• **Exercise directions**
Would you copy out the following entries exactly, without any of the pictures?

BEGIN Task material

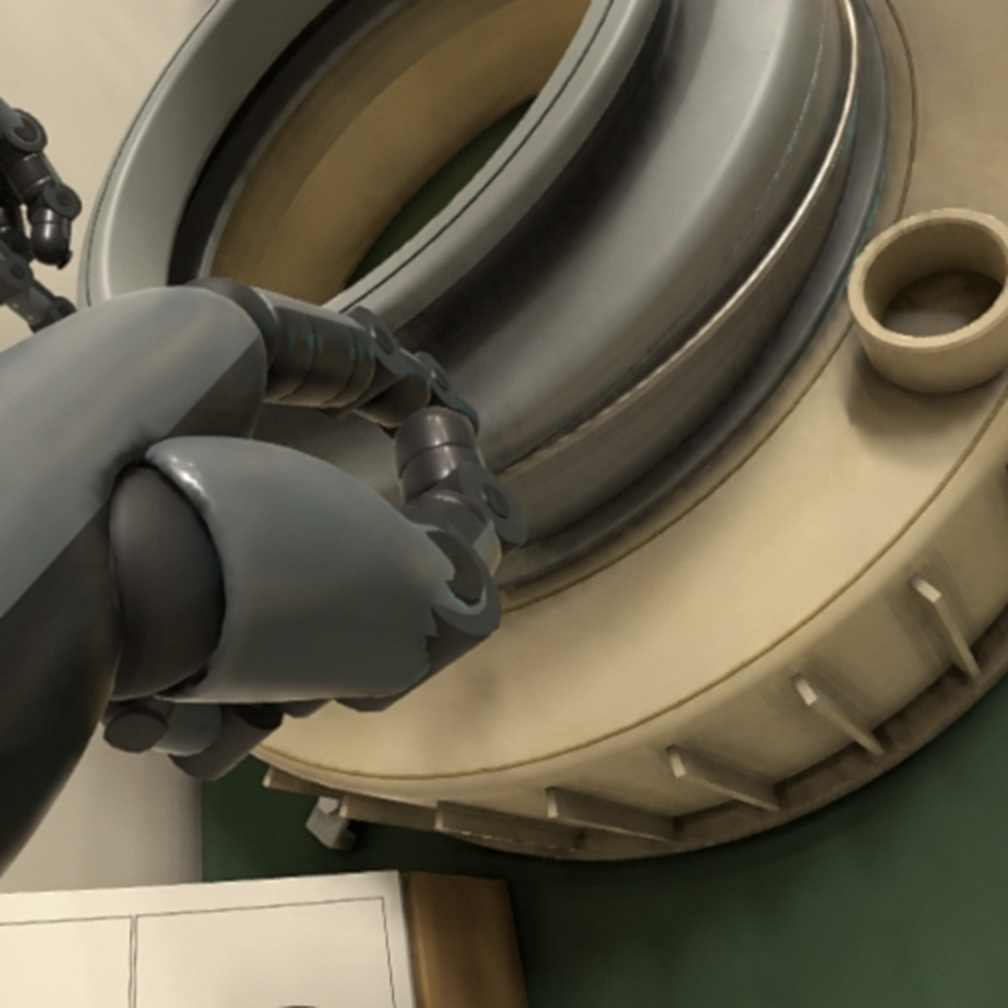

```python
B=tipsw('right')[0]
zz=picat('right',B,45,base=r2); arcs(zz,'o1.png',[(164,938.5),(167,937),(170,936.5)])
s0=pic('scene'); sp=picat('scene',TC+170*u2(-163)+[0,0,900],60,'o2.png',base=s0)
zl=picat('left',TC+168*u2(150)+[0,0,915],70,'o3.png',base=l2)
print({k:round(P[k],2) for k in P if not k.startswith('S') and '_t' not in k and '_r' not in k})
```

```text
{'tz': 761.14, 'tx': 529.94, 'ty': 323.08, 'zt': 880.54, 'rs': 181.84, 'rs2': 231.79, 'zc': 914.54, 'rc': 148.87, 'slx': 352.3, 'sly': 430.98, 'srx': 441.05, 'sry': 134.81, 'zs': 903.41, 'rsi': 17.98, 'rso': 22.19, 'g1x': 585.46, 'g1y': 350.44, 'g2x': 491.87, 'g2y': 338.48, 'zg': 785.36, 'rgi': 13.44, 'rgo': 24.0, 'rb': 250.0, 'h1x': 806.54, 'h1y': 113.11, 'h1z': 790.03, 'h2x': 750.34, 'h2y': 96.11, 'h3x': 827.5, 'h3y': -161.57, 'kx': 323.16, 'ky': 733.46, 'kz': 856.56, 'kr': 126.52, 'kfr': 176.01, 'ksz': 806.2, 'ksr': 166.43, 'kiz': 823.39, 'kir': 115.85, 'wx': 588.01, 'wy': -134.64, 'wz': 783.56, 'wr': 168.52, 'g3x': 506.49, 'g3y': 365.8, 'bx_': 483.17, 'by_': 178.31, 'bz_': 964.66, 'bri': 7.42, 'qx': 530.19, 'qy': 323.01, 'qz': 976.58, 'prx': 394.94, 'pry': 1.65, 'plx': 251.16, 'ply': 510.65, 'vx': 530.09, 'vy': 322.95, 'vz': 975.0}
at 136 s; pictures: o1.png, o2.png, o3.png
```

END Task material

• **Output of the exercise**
```python
B=tipsw('right')[0]
zz=picat('right',B,45,base=r2); arcs(zz,'o1.png',[(164,938.5),(167,937),(170,936.5)])
s0=pic('scene'); sp=picat('scene',TC+170*u2(-163)+[0,0,900],60,'o2.png',base=s0)
zl=picat('left',TC+168*u2(150)+[0,0,915],70,'o3.png',base=l2)
print({k:round(P[k],2) for k in P if not k.startswith('S') and '_t' not in k and '_r' not in k})
```

```text
{'tz': 761.14, 'tx': 529.94, 'ty': 323.08, 'zt': 880.54, 'rs': 181.84, 'rs2': 231.79, 'zc': 914.54, 'rc': 148.87, 'slx': 352.3, 'sly': 430.98, 'srx': 441.05, 'sry': 134.81, 'zs': 903.41, 'rsi': 17.98, 'rso': 22.19, 'g1x': 585.46, 'g1y': 350.44, 'g2x': 491.87, 'g2y': 338.48, 'zg': 785.36, 'rgi': 13.44, 'rgo': 24.0, 'rb': 250.0, 'h1x': 806.54, 'h1y': 113.11, 'h1z': 790.03, 'h2x': 750.34, 'h2y': 96.11, 'h3x': 827.5, 'h3y': -161.57, 'kx': 323.16, 'ky': 733.46, 'kz': 856.56, 'kr': 126.52, 'kfr': 176.01, 'ksz': 806.2, 'ksr': 166.43, 'kiz': 823.39, 'kir': 115.85, 'wx': 588.01, 'wy': -134.64, 'wz': 783.56, 'wr': 168.52, 'g3x': 506.49, 'g3y': 365.8, 'bx_': 483.17, 'by_': 178.31, 'bz_': 964.66, 'bri': 7.42, 'qx': 530.19, 'qy': 323.01, 'qz': 976.58, 'prx': 394.94, 'pry': 1.65, 'plx': 251.16, 'ply': 510.65, 'vx': 530.09, 'vy': 322.95, 'vz': 975.0}
at 136 s; pictures: o1.png, o2.png, o3.png
```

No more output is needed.